|
Robert Roebuck, project manager for Santa Barbara's public works department, at the water desalination plant in Santa Barbara, Calif., Thursday, Feb. 26, 2015. Santa Barbara is preparing to restart a salt water desalination plant it constructed 20 years ago to address the city's water needs during an earlier severe drought. (Patrick Tehan/Bay Area News Group) |
California Cities Take Action
- While the Democrat legislature obsesses about importing more illegal aliens we see local cities taking real action to create brand new water.
SANTA BARBARA -- A mothballed desalination plant sits like a time capsule near Santa Barbara's main tourist beach, a relic of California's last drought to end all droughts.
With its control room filled with dot-matrix printers, floppy disks and obsolete computers, the padlocked Charles E. Meyer Desalination Facility represents this quintessential California coastal city's once-fleeting hope of quenching its thirst by tapping the ocean.
Now, 23 years after it closed, with the state entering the fourth year of its worst drought on record, Santa Barbara is preparing to reopen the plant, rekindling a debate that is spreading to communities up and down the coast: Is the state's water shortage now so dire that Californians should embrace desalination -- with its high economic costs and environmental risks -- as a critical element of a pricier water future?
The dilemma is the focus of the latest installment of this newspaper's ongoing series "A State of Drought."
"Desal is the last resort -- and we are at the last resort," said Bob Roebuck, Santa Barbara's project manager for the plan.
"Our reservoirs are going dry. Our wells are dropping. This is it."

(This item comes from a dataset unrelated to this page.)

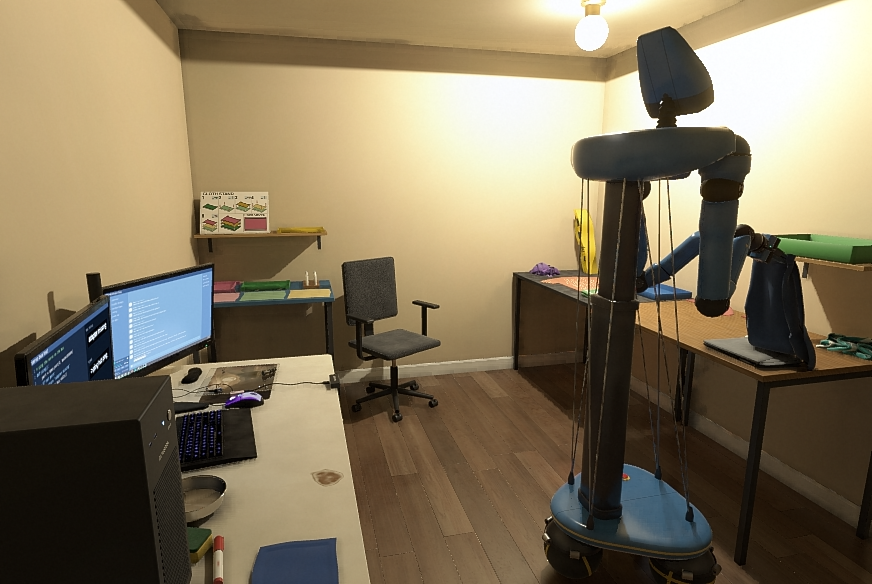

By early June, the Santa Barbara City Council is expected to vote to spend roughly $40 million to modernize and restart the desalination facility, located in an industrial area between Highway 101 and Santa Barbara's landmark Stearns Wharf.
The plant cost $34 million to build during California's last major drought in the late 1980s and early 1990s. But shortly after it opened in 1992, drenching rains returned. And because the water was so expensive to produce, the city shut down the plant three months later and sold its filters to Saudi Arabia. It has sat, closed, ever since.

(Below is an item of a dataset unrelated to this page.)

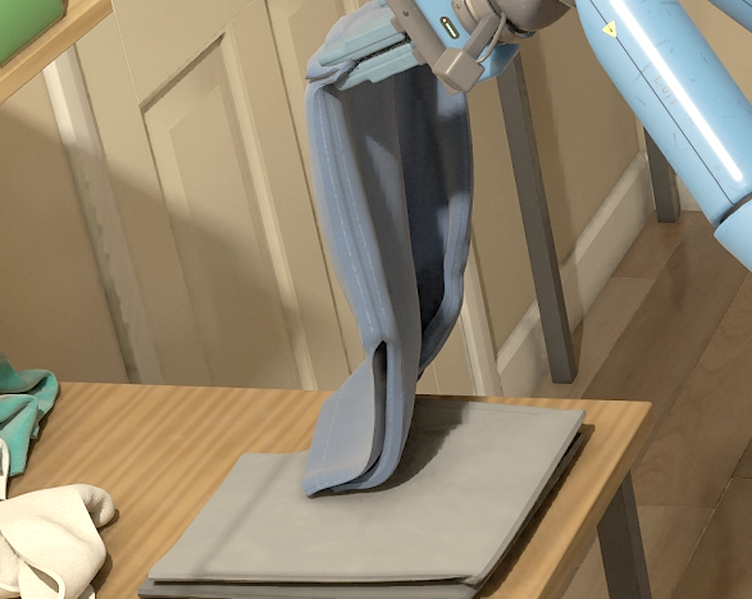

A $1 billion plant in Carlsbad, north of San Diego, is set to open this fall. It will be the largest in North America and will supply 50 million gallons a day -- 7 percent of San Diego County's water supply.
The town of Cambria, 10 miles south of Hearst Castle on the San Luis Obispo County coast, began operating a small emergency $9.5 million desalination plant in November to keep it from running out of water. And officials in Monterey County this year drilled a 250-foot-deep test well at a remote beach in Marina as part of a plan to build a $320 million desalination plant to serve 100,000 residents of Monterey, Carmel and other surrounding towns by 2019.
The project still needs final approval from the state Coastal Commission and other agencies. It is proposed to replace water that state regulators ruled 20 years ago the Monterey Peninsula's water supplier, California American Water Co., has been taking from the Carmel River without proper rights.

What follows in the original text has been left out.